Rond 1925 ontwierp Henri Androuët de kaaskalenders met in het achterhoofd het idee de rijkdom van de Franse streken te laten kennen. Hij nam er meer dan honderd kaassoorten in op met elk hun regionale of gemeentelijke naam en met de vermelding van de volledige rijpingsperiode. Deze onuitgegeven kalenders kenden een groot succes en, met het oog op de curiositeit die was ontstaan bij de klant, startte Henri Androuët een proeverij naast de rijpingskelder. Kaasliefhebbers uit alle hoeken van Parijs haastten zich erheen om de traditionele kaasrecepten te proeven.
Halverwege jaren 30 opende hij toen met zijn zoon Pierre boven de kaasboetiek het vermaarde restaurant dat de roem van de familie verzekerde. De wijnselectie, de gevarieerde kaart van hoogstaande kwaliteit en de verzorgde bediening maakten er een aanbevolen adres van.

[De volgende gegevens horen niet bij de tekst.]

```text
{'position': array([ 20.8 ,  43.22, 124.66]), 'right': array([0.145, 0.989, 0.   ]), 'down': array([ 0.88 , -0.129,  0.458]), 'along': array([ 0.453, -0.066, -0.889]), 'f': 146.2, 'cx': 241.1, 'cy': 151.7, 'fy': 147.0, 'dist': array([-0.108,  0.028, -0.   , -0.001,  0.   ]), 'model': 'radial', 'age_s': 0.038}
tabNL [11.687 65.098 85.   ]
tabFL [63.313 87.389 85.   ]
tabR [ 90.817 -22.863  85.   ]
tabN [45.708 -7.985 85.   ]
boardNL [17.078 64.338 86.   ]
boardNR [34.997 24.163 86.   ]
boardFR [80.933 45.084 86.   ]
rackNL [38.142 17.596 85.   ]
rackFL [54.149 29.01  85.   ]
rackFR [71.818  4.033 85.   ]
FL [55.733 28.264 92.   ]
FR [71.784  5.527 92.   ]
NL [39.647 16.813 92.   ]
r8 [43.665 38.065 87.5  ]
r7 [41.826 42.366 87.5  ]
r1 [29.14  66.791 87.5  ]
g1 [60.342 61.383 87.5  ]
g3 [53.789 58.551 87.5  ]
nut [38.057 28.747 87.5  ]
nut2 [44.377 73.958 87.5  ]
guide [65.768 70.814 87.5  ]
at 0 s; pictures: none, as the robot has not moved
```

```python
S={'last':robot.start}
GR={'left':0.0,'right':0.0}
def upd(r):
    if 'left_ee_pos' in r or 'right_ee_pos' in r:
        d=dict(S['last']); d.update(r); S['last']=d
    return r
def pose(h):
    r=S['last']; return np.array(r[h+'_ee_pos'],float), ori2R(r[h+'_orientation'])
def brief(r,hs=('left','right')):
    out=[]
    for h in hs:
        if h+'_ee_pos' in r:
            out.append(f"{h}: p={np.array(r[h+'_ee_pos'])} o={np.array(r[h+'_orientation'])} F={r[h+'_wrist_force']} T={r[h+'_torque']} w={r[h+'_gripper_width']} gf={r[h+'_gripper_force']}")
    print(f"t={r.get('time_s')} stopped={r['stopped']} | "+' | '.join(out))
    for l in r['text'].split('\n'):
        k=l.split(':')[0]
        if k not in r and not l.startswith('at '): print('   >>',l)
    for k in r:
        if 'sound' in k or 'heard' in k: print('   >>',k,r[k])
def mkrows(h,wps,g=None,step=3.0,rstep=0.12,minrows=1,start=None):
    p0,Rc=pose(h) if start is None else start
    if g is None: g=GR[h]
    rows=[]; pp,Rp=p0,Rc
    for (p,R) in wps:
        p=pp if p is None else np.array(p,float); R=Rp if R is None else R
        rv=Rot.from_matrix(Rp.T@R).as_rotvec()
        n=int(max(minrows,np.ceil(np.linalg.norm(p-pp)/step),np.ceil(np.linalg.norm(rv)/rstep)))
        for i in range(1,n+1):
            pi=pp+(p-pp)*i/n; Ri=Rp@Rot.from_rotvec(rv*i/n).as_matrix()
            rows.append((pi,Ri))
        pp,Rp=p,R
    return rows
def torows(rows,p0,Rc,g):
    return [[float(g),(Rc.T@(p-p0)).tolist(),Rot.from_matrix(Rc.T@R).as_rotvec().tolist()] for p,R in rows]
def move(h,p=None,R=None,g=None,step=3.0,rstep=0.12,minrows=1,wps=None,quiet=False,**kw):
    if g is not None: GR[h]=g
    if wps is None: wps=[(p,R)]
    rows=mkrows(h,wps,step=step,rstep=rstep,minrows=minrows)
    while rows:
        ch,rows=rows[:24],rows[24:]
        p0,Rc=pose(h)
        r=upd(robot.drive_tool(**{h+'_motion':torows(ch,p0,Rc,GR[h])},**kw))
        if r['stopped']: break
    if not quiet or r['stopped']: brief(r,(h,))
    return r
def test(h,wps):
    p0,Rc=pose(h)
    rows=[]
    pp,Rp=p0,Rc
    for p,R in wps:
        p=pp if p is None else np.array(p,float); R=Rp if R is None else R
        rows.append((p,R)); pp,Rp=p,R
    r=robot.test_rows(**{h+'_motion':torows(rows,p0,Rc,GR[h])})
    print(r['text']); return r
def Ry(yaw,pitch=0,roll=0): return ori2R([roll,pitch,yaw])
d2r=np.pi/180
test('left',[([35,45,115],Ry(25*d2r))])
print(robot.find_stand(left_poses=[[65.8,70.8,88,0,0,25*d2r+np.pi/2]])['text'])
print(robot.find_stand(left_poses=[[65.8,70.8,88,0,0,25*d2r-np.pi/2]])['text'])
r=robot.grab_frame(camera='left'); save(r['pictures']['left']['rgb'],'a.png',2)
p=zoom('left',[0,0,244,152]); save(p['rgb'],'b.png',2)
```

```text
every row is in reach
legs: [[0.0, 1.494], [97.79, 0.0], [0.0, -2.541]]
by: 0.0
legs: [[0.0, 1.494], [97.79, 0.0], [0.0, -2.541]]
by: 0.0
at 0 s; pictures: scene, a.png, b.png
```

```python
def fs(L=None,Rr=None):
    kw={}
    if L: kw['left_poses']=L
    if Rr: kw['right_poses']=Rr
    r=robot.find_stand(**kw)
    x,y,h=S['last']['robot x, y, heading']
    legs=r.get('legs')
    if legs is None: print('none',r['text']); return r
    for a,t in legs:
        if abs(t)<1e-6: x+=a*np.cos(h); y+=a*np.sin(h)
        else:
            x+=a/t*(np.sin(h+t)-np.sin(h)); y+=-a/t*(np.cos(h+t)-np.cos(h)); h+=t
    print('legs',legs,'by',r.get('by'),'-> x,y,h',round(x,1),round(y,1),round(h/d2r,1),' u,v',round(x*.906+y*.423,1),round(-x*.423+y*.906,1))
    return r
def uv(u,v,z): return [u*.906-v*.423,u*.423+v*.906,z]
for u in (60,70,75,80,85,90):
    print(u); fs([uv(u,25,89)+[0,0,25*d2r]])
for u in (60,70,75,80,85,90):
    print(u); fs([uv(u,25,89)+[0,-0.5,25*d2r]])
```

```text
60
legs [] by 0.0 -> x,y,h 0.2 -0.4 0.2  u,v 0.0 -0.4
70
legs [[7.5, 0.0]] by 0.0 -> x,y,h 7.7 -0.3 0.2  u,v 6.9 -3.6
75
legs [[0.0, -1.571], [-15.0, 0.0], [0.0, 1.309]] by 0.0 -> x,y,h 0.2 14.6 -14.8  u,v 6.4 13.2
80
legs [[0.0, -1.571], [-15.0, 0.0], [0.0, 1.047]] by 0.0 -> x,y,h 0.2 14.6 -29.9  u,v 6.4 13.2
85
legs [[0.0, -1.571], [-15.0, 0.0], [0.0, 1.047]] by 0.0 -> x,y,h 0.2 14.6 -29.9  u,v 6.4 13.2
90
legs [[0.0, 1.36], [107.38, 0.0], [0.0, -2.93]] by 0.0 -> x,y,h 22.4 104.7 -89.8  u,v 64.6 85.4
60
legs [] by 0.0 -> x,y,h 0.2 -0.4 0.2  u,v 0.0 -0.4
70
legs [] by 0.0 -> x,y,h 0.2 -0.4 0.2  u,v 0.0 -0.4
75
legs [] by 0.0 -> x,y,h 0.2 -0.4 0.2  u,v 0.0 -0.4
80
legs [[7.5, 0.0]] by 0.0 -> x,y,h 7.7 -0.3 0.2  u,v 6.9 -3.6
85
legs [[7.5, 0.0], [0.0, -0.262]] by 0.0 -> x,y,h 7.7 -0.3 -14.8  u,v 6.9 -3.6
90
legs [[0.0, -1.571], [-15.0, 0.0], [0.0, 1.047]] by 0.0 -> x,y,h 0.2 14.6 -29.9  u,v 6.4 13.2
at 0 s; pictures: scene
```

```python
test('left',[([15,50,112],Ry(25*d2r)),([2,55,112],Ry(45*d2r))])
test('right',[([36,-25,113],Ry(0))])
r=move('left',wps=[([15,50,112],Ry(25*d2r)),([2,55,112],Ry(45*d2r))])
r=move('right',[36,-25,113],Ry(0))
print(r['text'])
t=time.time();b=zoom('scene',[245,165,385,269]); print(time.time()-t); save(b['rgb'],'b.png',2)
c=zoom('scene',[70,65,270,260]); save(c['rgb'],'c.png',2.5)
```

Het originele concept en het vakmanschap Androuët lokte al snel vermaarde klanten die naast de gebruikelijke klanten deze nieuwe benadering van kazen kwamen proeven en beoordelen. Van Colette tot de geestelijke ouders van Astérix, maar o.a. ook Jean Gabin en Orson Wells, of Toshiro Mifune en Ernest Hemingway, het waren grote namen van toen die het huis eer aandeden. Zo was er ook La Callas, een fervente kaasliefhebster, die telkens in de keuken ging om zelf roereieren te bakken met de kaas waar ze zin in had.